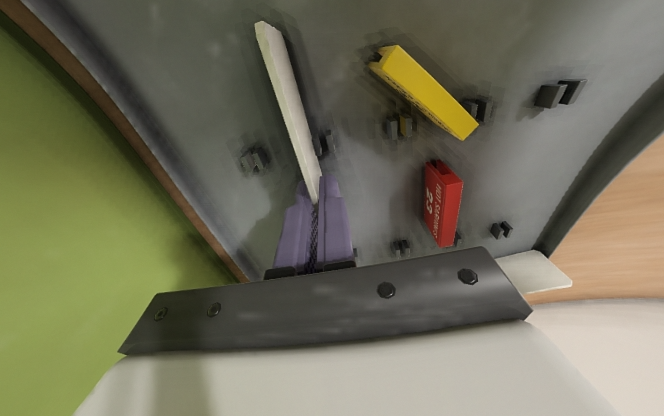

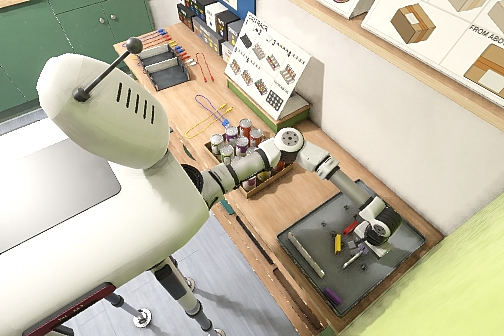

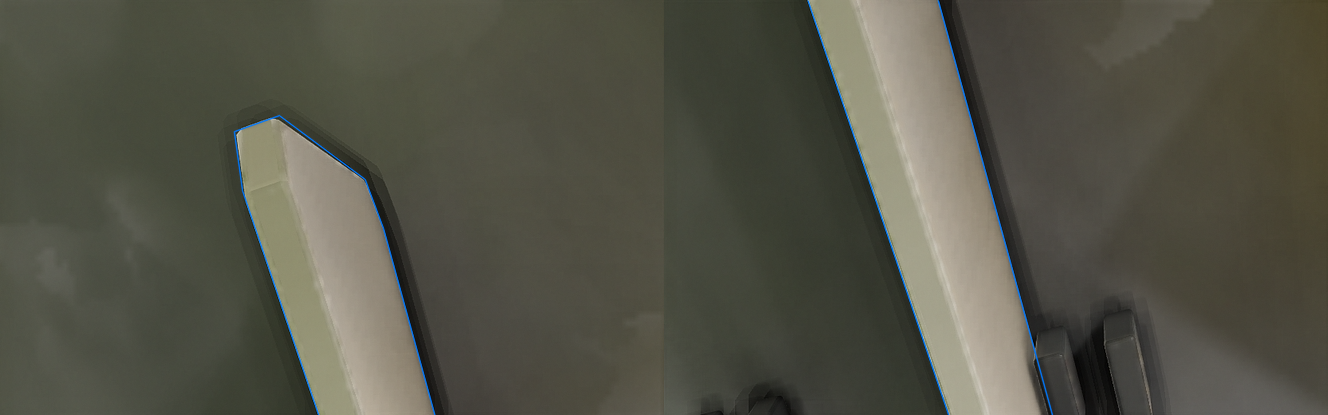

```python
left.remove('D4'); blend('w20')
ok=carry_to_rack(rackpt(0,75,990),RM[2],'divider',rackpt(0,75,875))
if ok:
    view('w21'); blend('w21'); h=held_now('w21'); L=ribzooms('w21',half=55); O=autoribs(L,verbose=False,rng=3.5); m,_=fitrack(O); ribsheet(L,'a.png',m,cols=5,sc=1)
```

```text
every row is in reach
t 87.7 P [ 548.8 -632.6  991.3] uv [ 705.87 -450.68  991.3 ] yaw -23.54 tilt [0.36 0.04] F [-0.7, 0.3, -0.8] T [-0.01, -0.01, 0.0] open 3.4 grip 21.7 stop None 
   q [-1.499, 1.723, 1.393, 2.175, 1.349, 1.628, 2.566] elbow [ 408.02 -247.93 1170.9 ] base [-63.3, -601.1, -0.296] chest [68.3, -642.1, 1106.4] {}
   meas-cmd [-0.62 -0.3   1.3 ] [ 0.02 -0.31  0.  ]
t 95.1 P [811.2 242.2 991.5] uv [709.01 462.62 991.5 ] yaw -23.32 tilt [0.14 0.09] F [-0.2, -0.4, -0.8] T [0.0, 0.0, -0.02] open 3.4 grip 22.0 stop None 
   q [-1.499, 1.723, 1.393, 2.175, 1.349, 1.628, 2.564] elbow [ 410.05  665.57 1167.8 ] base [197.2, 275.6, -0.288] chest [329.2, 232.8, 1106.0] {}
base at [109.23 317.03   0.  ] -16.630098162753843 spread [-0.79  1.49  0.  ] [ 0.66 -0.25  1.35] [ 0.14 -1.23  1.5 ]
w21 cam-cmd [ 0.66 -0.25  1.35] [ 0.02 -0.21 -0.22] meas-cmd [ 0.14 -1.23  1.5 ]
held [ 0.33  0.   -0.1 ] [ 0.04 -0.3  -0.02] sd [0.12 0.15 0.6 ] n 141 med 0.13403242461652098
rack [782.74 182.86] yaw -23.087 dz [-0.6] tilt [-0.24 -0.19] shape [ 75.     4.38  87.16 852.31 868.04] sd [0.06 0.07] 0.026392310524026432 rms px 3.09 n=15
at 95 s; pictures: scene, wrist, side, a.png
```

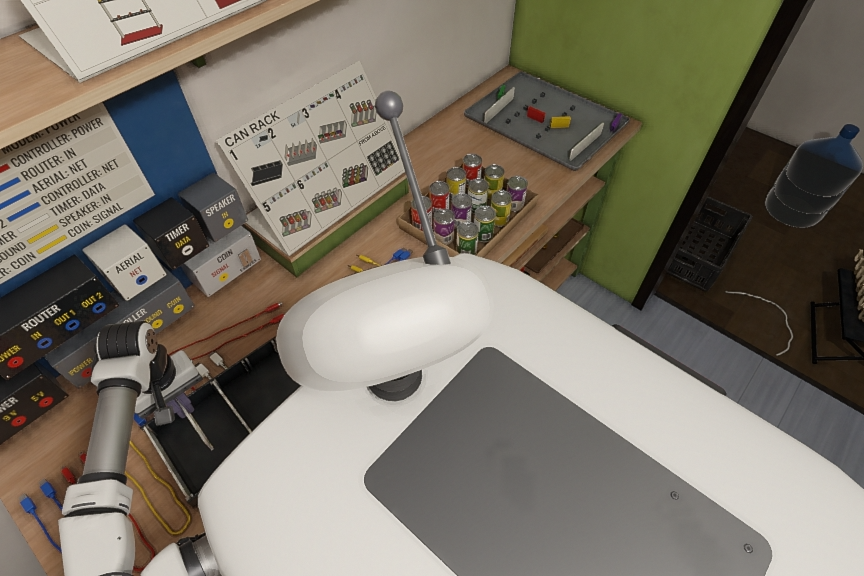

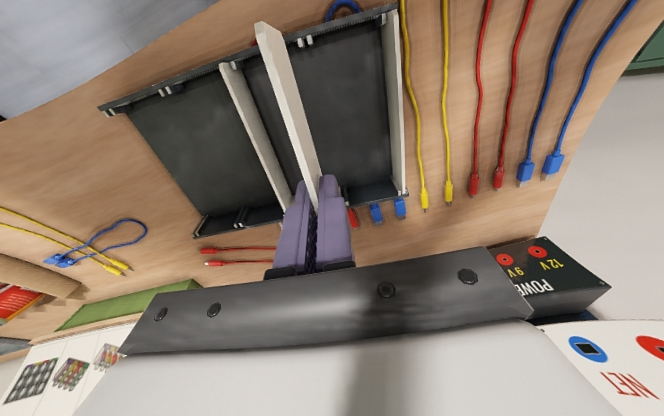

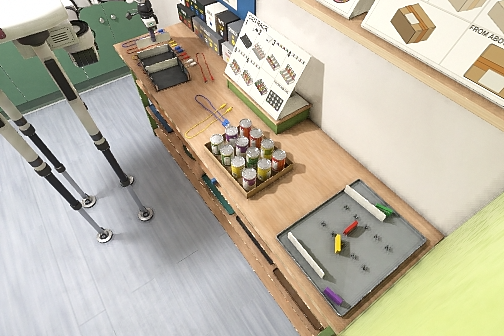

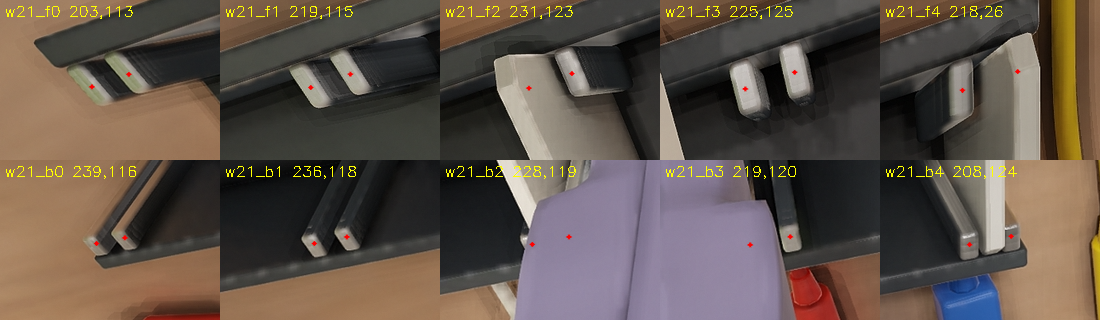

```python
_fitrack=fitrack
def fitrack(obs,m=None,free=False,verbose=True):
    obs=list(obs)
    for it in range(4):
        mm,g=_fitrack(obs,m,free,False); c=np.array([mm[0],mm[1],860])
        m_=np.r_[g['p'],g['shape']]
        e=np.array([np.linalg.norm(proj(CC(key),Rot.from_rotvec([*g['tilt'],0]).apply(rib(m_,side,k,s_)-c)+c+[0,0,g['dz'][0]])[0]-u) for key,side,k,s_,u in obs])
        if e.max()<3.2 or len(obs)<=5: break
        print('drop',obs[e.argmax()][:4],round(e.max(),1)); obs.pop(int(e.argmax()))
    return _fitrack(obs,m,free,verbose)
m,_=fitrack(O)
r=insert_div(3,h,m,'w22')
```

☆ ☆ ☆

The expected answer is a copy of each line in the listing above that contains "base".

   q [-1.499, 1.723, 1.393, 2.175, 1.349, 1.628, 2.566] elbow [ 408.02 -247.93 1170.9 ] base [-63.3, -601.1, -0.296] chest [68.3, -642.1, 1106.4] {}
   q [-1.499, 1.723, 1.393, 2.175, 1.349, 1.628, 2.564] elbow [ 410.05  665.57 1167.8 ] base [197.2, 275.6, -0.288] chest [329.2, 232.8, 1106.0] {}
base at [109.23 317.03   0.  ] -16.630098162753843 spread [-0.79  1.49  0.  ] [ 0.66 -0.25  1.35] [ 0.14 -1.23  1.5 ]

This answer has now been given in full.